Говорила старуха хриплым мужским баском. С высоты своего трона она прежде всего учинила Борису строгий допрос насчет его политических убеждений и сделала ему выговор за недостаточное знание истории коммунизма. Чтобы наверстать этот пробел, она принялась вспоминать свои собственные революционные подвиги. Да с таким жаром, словно она и сейчас готова задрать подол и бежать на баррикады. Ленина она называла запросто Вовиком и уверяла, что жена Ленина была ее интимной подругой.
Старуха вела себя столь высокомерно и нагло, что скоро Борису стало тошно от ее самовлюбленного бахвальства. Он сидел и думал: «Так вот эта старая ведьма, которую Максим загнал в Сибирь. Правильно сделал».
Потом он мягко сказал:
– Знаете, теперь революционеров сажают в специальные психбольницы – дурдома.
– Безобразие, – проскрипела старая ведьма. – Теперь бы они и Ленина в дурдом засунули.
До постели Борис добрался только после того, как выслушал всю историю революционного движения в России. Потом Дора Моисеевна сунула ему в руку пачку своих мемуаров и посоветовала почитать их перед сном.
Улегшись в постель, он наугад раскрыл рукопись.
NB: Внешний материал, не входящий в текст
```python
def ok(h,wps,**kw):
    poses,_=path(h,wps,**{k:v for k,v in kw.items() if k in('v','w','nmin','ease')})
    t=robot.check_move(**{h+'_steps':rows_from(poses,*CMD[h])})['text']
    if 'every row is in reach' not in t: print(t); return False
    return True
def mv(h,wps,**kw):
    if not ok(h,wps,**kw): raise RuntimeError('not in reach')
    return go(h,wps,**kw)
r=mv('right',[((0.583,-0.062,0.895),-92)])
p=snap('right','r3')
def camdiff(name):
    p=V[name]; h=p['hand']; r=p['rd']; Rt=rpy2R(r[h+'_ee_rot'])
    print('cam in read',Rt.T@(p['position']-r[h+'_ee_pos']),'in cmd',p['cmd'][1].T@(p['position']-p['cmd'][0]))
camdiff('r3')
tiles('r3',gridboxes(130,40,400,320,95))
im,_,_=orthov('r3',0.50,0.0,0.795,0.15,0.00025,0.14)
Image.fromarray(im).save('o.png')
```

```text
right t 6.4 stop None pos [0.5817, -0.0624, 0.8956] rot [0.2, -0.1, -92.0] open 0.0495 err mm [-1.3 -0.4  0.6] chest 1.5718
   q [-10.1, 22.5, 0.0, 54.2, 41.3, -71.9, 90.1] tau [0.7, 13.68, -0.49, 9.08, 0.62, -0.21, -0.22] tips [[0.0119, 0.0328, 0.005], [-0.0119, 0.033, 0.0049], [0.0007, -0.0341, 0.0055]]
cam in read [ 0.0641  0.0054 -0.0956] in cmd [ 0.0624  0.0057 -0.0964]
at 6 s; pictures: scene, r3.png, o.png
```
С откровенностью выживающей из ума старухи Дора описывала, как во время первой мировой войны она была медсестрой в военном госпитале:
«Когда я делала уколы шприцем, некоторые раненые так боялись моего взгляда, что отказывались от уколов, словно они опасались, что я впрысну им не лекарство, а яд.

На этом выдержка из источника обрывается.